2

I very often hear SAS hard drives referred to as "6Gb/S".

However, when looking at actual specifications, the top benchmarks are in the 100s of MB/s.

Right here, the spec for the Seagate Cheetah states Interface: 6-Gb/s SAS.

What is the difference here?

6
  • 3
    6Gbit/s is the interface speed (maximum speed of the SAS interface). The actual drive data transfer speed is in the 100s of Mbyte/s range.
    – Dan
    Commented Apr 18, 2015 at 18:28
  • Ah. Interesting. So it's funny that drive specifications don't usually give an actual benchmark, just the RPM. Does that sound accurate?
    – dthree
    Commented Apr 18, 2015 at 19:32
  • 1
    It is a marketing gimmick to confuse the layman. If you want to know the real data rates of a drive, run it thru HD Tune. And focus also on the access time which is more important for the OS than the R/W speeds.
    – whs
    Commented Apr 18, 2015 at 21:01
  • Ah. Tricky. So, is it accurate to say SSDs run between 400/500Mbps, meaning one purchased for $80.00 @ Walmart is literally 4x faster than your best SAS HDDs?
    – dthree
    Commented Apr 18, 2015 at 21:09
  • 1
    First, consumer ssd will usually run at 200-and-some MB/s.
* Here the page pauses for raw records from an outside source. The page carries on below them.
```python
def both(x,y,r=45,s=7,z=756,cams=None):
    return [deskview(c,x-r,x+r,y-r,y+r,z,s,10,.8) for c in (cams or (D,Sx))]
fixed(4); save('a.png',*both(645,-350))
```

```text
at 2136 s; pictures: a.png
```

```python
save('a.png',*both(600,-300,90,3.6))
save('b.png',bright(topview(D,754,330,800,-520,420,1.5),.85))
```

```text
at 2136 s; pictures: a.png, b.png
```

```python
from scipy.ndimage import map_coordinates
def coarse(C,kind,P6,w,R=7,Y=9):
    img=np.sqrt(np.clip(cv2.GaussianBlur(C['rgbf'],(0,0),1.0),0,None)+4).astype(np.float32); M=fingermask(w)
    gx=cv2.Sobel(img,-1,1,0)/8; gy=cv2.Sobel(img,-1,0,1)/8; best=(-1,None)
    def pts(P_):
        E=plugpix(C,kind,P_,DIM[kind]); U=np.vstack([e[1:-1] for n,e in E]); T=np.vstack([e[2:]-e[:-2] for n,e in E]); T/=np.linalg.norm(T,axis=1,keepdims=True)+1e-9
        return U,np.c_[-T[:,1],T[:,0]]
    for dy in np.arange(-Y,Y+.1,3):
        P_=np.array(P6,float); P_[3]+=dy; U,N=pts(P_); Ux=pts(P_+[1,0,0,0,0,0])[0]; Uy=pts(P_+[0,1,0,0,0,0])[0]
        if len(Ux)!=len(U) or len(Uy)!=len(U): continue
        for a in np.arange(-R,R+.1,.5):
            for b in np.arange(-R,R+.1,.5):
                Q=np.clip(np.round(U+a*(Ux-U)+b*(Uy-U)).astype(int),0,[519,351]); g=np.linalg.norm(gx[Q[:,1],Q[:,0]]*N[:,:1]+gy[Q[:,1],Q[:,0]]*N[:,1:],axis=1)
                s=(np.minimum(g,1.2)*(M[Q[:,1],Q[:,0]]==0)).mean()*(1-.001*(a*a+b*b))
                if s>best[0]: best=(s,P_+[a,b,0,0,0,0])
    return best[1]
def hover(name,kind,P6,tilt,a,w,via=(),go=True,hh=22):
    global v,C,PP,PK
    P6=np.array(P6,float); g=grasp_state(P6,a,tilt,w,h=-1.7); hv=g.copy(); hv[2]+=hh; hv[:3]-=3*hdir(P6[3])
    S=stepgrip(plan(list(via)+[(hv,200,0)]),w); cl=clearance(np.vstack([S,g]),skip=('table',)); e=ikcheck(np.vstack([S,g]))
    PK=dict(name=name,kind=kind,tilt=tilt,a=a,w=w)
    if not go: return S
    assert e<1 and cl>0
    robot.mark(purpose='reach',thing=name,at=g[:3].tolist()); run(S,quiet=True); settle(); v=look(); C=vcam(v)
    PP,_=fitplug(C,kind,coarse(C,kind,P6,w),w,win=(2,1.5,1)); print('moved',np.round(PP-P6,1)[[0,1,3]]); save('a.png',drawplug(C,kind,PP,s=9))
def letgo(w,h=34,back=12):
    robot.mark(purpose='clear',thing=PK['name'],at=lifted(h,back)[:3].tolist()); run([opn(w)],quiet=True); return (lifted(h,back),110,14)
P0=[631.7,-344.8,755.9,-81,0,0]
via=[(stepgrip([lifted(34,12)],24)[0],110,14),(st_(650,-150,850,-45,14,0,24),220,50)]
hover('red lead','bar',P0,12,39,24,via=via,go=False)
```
Second, that is the linear access speed, which is only half the story. The real ssd deal is in the random acces, where it's 10-30x faster than a hdd. The only reason not to go ssd is the price (if your server only supports SAS and not SATA, a SAS ssd is way more expensive)
    – Dan
    Commented Apr 20, 2015 at 6:16

2 Answers 2

2

6Gbit/s is the SAS interface speed, and not the actual harddrive speed (which is in the 100s of MBytes/s range, and that only if you are measuring the sequential transfer speed)

0

You are misreading the form of measurement. GB/s is gigabyte per second. Gb/s is gigabit per second.

There are 8 bits in a byte.

1
  • 1
    True. However even with this, 6 Gb/s would be ~750MB/s, which is about 5x faster than the benchmark on this drive (?).
    – dthree
    Commented Apr 18, 2015 at 17:43

You must log in to answer this question.

Not the answer you're looking for? Browse other questions tagged .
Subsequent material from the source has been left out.